Myanmar Military Officials’ Presence at Israeli Arms Expo Raises Eyebrows
By The Irrawaddy 7 June 2019
YANGON—The appearance of several Myanmar military officials at an Israeli military arms expo in Tel Aviv has international human rights groups alarmed, and raises questions about the Israeli military’s denial of selling weapons to the Myanmar military, a pariah in the international community.
The Israeli newspaper Haaretz exposed the attendance of a Myanmar military major and two captains at the Israel Defense and Homeland Security Expo, also known as ISDEF, on June 4.
Office of the Commander-in-Chief spokesperson Brigadier General Zaw Min Tun said he had no idea about the military officials attending the expo, but that some officers would probably join such an exhibition if invited by the host country.
“Whenever there is an exhibition in China or Russia, our officials join the event, but I am not sure about the Israeli expo. Attending arms expos is nothing serious, I think,” he said.
A UN Fact Finding Mission has accused the military, also known as the Tatmadaw, of committing “ethnic cleansing” with “genocidal intent” on the Rohingya community in 2017, an atrocity that forced more than 700,000 Rohingya across the Bangladesh border, creating the largest refugee camp in modern history.
When the international community called on Myanmar military officials, including commander-in-chief Senior General Min Aung Hlaing, to be prosecuted at the International Criminal Court—where a preliminary probe has since begun—for their role in the crisis, Israel’s High Court of Justice ruled against arms sales to Myanmar. The Israeli government has “steadfastly” claimed to have halted selling arms here since, Haaretz writes.
According to coverage of the arms expo by both the American news magazine Newsweek and the Israeli commentary magazine +972, Israeli-Myanmar military cooperation has not been canceled. The Jewish state has been on good terms with the Myanmar military for decades.
Last month, the human rights group Amnesty International slammed the Israeli government for its record of arms sales, urging it to stop arming countries that violate human rights, including Myanmar, on which it is supposed to be enforcing an ongoing embargo.
“Israeli companies continue to export weapons to countries that systematically violate human rights,” the Amnesty International report reads. “Often these weapons reach their destination after a series of transactions, thereby skirting international monitoring and the rules of Israel itself.”
Brig-Gen. Zaw Min Tun said recently that renewed European Union sanctions would “not have any serious impact on [the Myanmar’s military] as most of its arsenal is of Russian and Chinese origin.”

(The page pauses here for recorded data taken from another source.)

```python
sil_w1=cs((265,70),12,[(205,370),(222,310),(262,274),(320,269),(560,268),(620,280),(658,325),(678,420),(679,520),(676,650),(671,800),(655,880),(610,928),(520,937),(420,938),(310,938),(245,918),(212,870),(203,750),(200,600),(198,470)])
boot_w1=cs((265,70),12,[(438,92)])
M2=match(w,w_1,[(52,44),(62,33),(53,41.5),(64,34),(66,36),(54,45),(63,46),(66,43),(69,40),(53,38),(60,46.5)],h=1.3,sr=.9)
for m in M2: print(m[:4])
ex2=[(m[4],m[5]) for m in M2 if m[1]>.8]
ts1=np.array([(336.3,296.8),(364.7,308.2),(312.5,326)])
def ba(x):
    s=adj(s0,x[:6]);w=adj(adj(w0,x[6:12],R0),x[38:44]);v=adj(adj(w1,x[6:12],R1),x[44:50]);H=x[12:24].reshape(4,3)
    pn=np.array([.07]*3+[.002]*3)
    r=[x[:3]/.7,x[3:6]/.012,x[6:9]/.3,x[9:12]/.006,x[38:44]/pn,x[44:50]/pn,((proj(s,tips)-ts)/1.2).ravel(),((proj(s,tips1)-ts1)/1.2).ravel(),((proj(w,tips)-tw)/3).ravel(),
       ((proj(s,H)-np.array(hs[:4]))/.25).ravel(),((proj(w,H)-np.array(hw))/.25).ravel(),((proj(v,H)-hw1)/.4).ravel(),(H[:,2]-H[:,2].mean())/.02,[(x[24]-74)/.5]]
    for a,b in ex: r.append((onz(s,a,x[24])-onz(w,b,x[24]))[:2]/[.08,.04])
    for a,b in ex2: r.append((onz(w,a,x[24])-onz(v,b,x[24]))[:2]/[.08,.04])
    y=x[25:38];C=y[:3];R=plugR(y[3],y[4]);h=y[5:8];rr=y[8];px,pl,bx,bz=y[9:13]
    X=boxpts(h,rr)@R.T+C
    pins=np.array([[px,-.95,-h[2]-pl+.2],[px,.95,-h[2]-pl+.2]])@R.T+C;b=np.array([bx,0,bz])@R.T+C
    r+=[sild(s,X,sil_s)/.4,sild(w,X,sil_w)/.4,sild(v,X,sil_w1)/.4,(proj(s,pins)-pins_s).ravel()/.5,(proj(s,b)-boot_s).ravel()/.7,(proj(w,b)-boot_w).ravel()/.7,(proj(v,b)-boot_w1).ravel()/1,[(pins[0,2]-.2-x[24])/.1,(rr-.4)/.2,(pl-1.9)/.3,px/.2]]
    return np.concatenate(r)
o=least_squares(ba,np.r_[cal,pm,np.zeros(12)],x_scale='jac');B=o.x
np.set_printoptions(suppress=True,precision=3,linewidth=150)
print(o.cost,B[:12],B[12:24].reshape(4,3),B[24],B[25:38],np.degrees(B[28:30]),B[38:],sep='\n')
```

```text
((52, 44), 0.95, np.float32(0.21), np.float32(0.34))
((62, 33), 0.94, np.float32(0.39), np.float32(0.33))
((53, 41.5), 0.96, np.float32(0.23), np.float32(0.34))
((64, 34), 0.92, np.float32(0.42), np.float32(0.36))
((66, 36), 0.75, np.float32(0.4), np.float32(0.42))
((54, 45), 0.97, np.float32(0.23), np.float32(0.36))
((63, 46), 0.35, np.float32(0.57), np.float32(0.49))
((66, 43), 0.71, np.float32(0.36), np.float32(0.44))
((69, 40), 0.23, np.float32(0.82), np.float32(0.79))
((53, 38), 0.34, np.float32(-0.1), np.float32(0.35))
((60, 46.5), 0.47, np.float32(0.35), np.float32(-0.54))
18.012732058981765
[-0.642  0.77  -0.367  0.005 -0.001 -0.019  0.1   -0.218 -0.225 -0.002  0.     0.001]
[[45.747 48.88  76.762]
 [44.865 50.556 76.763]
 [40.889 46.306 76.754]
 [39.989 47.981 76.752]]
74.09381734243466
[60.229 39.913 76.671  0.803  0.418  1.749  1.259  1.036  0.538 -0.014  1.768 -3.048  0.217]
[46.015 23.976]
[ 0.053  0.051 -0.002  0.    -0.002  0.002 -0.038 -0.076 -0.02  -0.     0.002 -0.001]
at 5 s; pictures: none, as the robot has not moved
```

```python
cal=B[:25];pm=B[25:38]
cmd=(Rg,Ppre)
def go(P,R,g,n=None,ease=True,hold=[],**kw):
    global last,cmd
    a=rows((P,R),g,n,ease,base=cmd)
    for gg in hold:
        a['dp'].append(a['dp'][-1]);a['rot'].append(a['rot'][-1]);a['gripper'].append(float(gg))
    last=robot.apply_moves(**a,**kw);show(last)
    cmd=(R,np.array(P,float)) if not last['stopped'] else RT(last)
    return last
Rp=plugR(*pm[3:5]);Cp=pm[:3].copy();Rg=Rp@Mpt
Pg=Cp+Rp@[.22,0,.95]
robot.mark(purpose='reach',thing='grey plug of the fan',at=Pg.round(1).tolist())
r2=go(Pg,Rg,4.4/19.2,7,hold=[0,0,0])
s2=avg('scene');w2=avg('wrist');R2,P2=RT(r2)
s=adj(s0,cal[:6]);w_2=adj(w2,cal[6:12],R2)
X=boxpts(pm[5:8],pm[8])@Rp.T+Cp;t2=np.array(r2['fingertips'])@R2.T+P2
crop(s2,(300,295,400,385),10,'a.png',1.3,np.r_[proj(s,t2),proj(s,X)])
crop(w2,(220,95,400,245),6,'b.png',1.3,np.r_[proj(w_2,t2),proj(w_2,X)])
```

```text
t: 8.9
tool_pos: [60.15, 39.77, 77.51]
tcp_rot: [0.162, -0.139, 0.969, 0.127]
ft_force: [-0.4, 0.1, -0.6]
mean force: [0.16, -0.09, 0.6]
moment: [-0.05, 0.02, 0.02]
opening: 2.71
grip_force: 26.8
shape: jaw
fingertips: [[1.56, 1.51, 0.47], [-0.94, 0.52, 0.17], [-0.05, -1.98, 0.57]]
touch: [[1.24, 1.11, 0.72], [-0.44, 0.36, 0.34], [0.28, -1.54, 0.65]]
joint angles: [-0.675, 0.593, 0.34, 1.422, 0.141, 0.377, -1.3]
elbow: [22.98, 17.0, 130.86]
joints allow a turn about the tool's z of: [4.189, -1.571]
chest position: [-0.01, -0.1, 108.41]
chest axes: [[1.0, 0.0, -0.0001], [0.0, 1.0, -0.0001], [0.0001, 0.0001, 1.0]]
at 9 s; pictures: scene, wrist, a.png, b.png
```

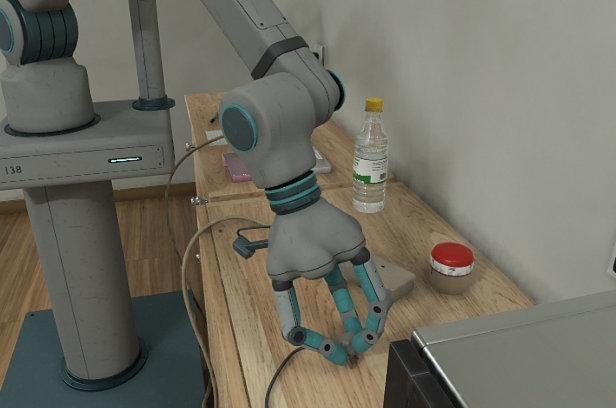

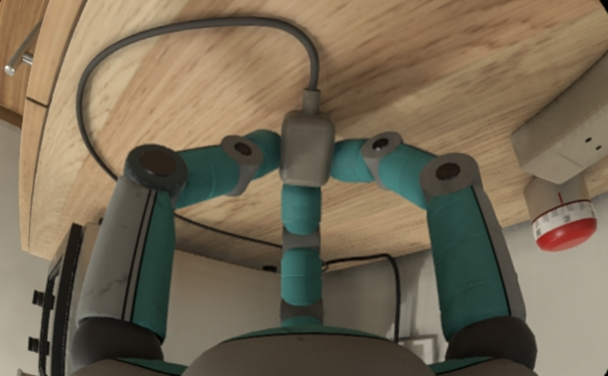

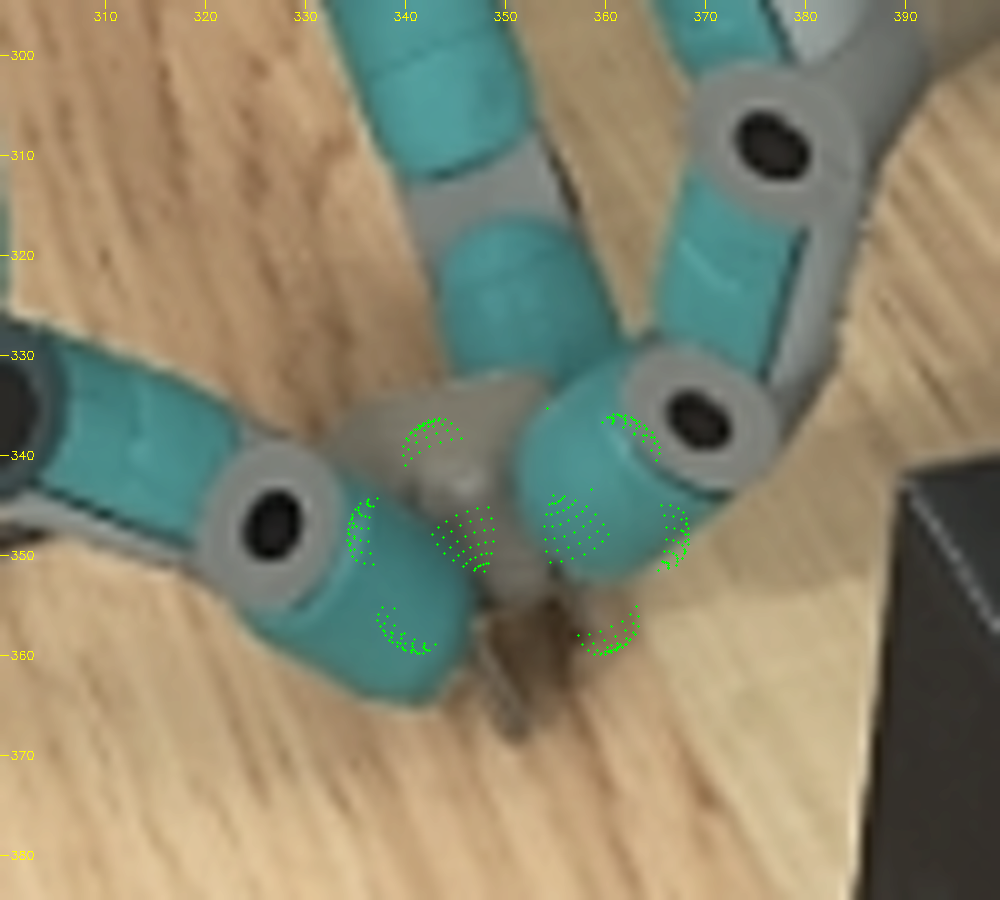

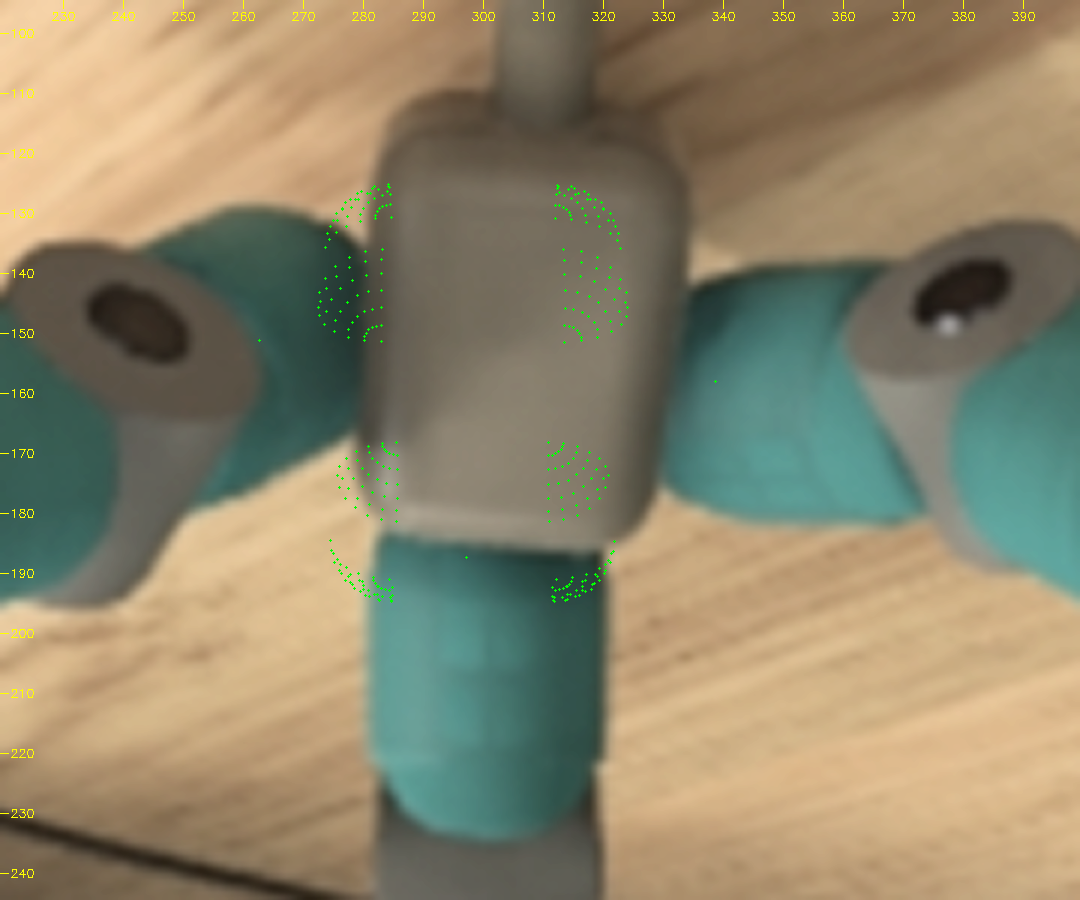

During an interview Thursday, Brig-Gen. Zaw Min Tun declined to say whether or not the Israeli military ranks with Russia and China in the top three biggest arms suppliers for the Tatmadaw. He said that Myanmar, as a sovereign state, has a right to purchase weapons and military-related technologies from arms manufacturers, so long as they’re not from restricted countries.
In a recent military press conference in Naypyiaw, military spokespeople told reporters that Myanmar is considering an advanced submarine for maritime security in its territorial waters. The comment came after a visit from Min Aung Hlaing to Russia in April, where he observed submarine construction at the Admiralteyskie Verfy Shipyard.
According to Myawaddy News, the army chief had discussed with the deputy chief of the Russian navy cooperation on military technology and training between the two nations’ armies and navies, including an exchange of warship visits.
Since April, Moscow has been assembling SU-30SM multi-role fighter jets for Myanmar under a contract with a net worth of about US$205 million (313 billion kyats) the two signed in 2018.